La Misericordia poi, che la Chiesa pratica da millenni ma che è divenuta una grande ed inedita scoperta. Ma come può esistere la misericordia senza la Giustizia: come si può essere perdonati se non esiste almeno il pericolo della condanna. Il Cristianesimo è sempre vissuto su questa tensione: la salvezza è frutto di una scelta, di un pentimento, dell’esperienza di un evento che cambia l’Uomo fin nel profondo. Il Cristianesimo ci racconta non che l’Uomo è dannato, ma che è dannabile. E allora è necessario che il suo ravvedimento sia attivo. Ma come può ravvedersi se la Chiesa è la prima a desistere dall’insegnamento della verità? se la Fede non diventa altro che una scatola chiusa da riempire a nostro piacimento? Come si può dialogare se ci si dimentica chi siamo? Se ci si dimentica che Cristo non è un rivoluzionario qualsiasi, non è uno venuto a denunciare le ingiustizie della società, ma è al contrario via, verità e vita?
Esiste il concreto rischio che pensare troppo al lavoro, agli stipendi, alle pensioni, quasi la Chiesa fosse un grosso sindacato, ci faccia dimenticare che è la provvidenza e non la previdenza, che ci salva. C’è il rischio che viga l’incertezza, quando la Madre Chiesa è sempre stata una guida perchè guardiana di insegnamenti immutabili. Insegnamenti la cui verità poteva essere in ogni momento dimostrata, verificata, anche dall’ultimo degli ultimi.
E proprio gli ultimi, i poveri, non possono che giovarsi di questa immutabilità perchè, come disse Chesterton, “se desideriamo proteggere i poveri dovremmo essere a favore di regole fisse e dogmi chiari. Le regole di un club di tanto in tanto sono a favore dei membri più poveri. La tendenza di un club è sempre a favore di quelli ricchi”.
E allora dove si finisce se alla manzoniana Chiesa che soffre, combatte e prega si sostituisce la Chiesa della desistenza?
Insomma reverendo, forse dovremmo rassegnarci ad essere definiti farisei ottusi, complottisti, o nel migliore dei casi nostalgici di riti ormai inutili, e lo faremo, perchè, come Lei, viviamo nel sacro timore d’una divisione tra i cattolici, che sarebbe veramente uno scandalo davanti a Dio.
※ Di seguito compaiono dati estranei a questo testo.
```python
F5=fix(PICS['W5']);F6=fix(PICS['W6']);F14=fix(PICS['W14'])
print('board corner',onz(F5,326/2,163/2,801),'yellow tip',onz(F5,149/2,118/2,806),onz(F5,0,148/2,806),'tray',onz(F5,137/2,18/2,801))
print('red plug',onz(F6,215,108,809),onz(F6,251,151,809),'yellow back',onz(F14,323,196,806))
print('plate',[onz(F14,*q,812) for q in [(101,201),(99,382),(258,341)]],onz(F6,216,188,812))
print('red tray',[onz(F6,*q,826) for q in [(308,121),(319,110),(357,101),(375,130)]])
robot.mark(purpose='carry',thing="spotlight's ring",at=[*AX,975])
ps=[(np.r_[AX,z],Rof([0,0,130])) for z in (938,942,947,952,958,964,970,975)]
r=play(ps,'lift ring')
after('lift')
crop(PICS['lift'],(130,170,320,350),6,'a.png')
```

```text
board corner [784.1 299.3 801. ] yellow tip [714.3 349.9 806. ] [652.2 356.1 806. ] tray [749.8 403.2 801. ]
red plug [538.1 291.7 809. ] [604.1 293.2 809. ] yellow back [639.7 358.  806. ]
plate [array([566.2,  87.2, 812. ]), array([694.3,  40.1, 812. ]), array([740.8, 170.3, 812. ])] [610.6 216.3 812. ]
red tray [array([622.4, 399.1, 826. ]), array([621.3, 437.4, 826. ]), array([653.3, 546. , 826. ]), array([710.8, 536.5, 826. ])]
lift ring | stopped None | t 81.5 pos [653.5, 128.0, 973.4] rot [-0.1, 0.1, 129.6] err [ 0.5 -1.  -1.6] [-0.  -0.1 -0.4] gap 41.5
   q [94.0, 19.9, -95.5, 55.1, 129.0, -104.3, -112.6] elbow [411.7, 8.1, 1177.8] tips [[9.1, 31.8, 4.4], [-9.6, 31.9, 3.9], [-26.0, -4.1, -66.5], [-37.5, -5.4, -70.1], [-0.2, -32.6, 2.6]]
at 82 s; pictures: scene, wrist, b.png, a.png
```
Non ci rassegniamo però all’idea che la nostra civiltà sia in rovina; che la nostra Fede oggi non sia più il fuoco che anima la società, ma un fenomeno da baraccone che deve essere trasformato in una strana e assai peculiare filosofia malinconica per avere ancora cittadinanza nell’età post-moderna.
Forse allora è pensando alla Sua Brescello, a quel piccolo mondo in cui perfino il sindaco comunista aveva bisogno alla fine di scontrarsi con Dio, a quella gente che sapeva che, nonostante le difficoltà della vita, c’era qualcosa di stabile e certo nell’universo, che si può ben comprendere come la dottrina, con i suoi dogmi e i suoi insegnamenti, non è una pesante catena che rischia di soffocarci, ma una boccata di libertà a pieni polmoni, che, suggerendoci il significato della vita, ci dona la chiave per un’inestimabile e inestinguibile gioia.